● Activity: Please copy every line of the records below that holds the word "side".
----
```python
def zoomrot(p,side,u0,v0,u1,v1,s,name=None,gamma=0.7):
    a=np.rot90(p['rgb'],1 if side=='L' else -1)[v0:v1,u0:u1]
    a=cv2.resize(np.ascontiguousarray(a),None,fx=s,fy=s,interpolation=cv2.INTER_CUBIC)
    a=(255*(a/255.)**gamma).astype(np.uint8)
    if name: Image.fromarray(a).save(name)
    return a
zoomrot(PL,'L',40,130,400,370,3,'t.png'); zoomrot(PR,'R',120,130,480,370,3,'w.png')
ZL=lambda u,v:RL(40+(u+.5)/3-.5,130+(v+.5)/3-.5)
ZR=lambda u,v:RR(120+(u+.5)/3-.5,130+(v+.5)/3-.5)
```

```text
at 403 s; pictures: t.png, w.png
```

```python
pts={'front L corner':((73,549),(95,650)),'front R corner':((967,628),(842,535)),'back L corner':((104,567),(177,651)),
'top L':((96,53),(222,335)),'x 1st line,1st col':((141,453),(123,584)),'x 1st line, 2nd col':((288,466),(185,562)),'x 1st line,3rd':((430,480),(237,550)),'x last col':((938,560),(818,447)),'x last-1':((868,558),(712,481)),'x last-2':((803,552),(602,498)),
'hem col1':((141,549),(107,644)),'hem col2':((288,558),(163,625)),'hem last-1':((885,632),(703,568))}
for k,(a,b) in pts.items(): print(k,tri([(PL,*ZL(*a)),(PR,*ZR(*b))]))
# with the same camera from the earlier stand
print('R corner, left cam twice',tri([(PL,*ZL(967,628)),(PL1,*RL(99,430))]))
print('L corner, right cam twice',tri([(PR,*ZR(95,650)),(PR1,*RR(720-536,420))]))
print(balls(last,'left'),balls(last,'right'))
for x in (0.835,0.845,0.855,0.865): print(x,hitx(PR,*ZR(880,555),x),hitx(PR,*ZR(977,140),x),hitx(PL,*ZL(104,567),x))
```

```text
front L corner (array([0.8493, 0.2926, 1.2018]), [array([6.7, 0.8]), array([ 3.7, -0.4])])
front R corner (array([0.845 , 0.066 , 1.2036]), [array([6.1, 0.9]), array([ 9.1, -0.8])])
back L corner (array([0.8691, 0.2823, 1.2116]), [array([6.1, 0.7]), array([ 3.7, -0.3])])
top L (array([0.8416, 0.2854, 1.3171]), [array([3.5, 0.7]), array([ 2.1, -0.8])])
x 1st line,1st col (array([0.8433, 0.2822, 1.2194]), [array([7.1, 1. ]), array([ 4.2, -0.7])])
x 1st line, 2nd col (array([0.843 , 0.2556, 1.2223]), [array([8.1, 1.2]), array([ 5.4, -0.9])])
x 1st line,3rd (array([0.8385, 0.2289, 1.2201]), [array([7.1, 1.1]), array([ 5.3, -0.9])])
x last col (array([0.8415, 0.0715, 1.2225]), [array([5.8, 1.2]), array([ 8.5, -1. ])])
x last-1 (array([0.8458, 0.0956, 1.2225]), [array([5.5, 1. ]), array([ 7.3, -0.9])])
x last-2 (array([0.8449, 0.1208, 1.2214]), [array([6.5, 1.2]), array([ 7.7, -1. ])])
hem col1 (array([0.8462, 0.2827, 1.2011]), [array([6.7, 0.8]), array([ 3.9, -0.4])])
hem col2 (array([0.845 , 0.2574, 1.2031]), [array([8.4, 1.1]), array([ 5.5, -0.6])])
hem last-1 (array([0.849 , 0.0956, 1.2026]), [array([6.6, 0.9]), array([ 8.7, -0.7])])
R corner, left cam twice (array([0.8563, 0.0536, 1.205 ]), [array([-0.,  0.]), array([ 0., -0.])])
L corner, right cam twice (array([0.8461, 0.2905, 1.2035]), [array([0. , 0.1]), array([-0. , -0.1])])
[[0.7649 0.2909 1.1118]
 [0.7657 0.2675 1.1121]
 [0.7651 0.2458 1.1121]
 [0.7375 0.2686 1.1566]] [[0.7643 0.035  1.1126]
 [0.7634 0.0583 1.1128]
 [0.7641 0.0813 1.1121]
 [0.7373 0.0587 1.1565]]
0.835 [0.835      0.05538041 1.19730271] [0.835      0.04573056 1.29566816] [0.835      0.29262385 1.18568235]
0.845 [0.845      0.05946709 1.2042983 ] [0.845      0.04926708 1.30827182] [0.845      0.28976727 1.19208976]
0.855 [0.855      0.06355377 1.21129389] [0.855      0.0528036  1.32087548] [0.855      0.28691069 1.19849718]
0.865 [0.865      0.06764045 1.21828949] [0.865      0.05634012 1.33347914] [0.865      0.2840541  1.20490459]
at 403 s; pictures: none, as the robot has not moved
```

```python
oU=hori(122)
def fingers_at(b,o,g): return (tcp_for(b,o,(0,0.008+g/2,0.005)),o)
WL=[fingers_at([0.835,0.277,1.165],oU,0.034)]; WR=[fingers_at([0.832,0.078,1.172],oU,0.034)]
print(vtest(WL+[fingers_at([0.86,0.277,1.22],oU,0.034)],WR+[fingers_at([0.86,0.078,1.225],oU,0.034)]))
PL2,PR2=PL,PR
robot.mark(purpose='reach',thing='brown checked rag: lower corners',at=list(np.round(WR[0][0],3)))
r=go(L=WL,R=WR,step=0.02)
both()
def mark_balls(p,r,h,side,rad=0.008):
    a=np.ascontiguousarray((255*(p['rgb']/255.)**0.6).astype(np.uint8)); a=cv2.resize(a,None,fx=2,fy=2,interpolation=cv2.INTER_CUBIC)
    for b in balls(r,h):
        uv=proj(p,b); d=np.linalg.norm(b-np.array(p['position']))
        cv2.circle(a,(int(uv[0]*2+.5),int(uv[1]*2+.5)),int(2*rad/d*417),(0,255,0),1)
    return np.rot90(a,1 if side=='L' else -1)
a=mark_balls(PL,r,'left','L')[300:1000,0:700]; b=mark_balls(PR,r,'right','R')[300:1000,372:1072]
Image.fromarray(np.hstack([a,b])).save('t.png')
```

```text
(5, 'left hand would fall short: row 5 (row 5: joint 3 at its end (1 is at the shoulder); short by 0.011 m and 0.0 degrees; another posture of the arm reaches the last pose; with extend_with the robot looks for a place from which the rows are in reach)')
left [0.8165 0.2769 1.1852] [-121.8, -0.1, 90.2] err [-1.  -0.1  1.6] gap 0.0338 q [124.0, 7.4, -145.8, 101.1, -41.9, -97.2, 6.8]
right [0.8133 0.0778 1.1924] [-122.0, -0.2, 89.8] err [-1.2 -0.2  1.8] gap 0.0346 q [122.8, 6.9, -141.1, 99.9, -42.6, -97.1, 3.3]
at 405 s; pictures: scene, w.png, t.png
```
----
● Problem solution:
def zoomrot(p,side,u0,v0,u1,v1,s,name=None,gamma=0.7):
    a=np.rot90(p['rgb'],1 if side=='L' else -1)[v0:v1,u0:u1]
def mark_balls(p,r,h,side,rad=0.008):
    return np.rot90(a,1 if side=='L' else -1)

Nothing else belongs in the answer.